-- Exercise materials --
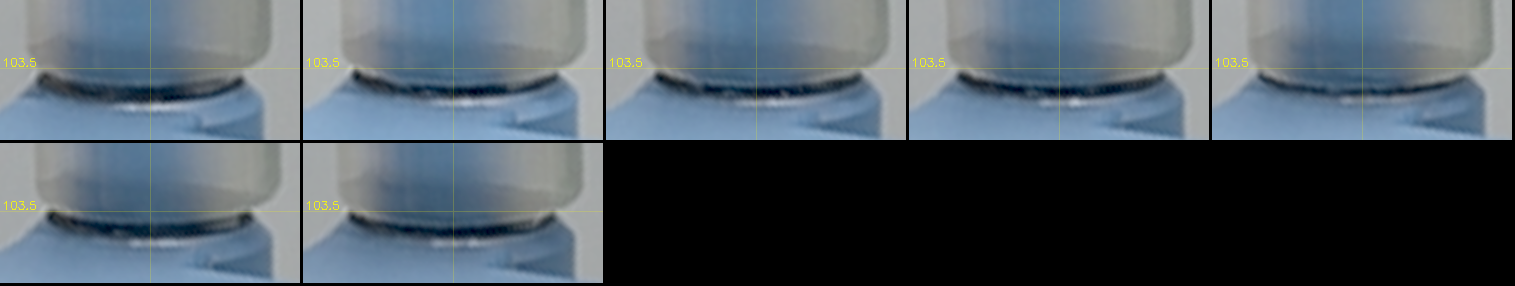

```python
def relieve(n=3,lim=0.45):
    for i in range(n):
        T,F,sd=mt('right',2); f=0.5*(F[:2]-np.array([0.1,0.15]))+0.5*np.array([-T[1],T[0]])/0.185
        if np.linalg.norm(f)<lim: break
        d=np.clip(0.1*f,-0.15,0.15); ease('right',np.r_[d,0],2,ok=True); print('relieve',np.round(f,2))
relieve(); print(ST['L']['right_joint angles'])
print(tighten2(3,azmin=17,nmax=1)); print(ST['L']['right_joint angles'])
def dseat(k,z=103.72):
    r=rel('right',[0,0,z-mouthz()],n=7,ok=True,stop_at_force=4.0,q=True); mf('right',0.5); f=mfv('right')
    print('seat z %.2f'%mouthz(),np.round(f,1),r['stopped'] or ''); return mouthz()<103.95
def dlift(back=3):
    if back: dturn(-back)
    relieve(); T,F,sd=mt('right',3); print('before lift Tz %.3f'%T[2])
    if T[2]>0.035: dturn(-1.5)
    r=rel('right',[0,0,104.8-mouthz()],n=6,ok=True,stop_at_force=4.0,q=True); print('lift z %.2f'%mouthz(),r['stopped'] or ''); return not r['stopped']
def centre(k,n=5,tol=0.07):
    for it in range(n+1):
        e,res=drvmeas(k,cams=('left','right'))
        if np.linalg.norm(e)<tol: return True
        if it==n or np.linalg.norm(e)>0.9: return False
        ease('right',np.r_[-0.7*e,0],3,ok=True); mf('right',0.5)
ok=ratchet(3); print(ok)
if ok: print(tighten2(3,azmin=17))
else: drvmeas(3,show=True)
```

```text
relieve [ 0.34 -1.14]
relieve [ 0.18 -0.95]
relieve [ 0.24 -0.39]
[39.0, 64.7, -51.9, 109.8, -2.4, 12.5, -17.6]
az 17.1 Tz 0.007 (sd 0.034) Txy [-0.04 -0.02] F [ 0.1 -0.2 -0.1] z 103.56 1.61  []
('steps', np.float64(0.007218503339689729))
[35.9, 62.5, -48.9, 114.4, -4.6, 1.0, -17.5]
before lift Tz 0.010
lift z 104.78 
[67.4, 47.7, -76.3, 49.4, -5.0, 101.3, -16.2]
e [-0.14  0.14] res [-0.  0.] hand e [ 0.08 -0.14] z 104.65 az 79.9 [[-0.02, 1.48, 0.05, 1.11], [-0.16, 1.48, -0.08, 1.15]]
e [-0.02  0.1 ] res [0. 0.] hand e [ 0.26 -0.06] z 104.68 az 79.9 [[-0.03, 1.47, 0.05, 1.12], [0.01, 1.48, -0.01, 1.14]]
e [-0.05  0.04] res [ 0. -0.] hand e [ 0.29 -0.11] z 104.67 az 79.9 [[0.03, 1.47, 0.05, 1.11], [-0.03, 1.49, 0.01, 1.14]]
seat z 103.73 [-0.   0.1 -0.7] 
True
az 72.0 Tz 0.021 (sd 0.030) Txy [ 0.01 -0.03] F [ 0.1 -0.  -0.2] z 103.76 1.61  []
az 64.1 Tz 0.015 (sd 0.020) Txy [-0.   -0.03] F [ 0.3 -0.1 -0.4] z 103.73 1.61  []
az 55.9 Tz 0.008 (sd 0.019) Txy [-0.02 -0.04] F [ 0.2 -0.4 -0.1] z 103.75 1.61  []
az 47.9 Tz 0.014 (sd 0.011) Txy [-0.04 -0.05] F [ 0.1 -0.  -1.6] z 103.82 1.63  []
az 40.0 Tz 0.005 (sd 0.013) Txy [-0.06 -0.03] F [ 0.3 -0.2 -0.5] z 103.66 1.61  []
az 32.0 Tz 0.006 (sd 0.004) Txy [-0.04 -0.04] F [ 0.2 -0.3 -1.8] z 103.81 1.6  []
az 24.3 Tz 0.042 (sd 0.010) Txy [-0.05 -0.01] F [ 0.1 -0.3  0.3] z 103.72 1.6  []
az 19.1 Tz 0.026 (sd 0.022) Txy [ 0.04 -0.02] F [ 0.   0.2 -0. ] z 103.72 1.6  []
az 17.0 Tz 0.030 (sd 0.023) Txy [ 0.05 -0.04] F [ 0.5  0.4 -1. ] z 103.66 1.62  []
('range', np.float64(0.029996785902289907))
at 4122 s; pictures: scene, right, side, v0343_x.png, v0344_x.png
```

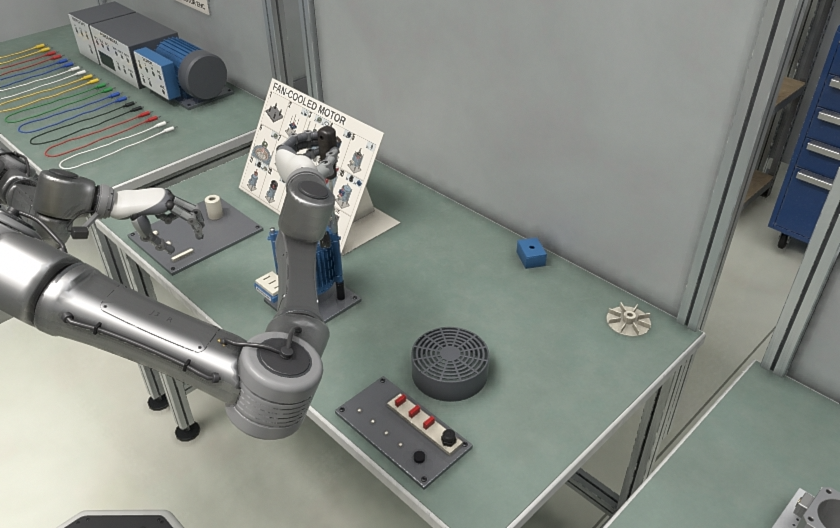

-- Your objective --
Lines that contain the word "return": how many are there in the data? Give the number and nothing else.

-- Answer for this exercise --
4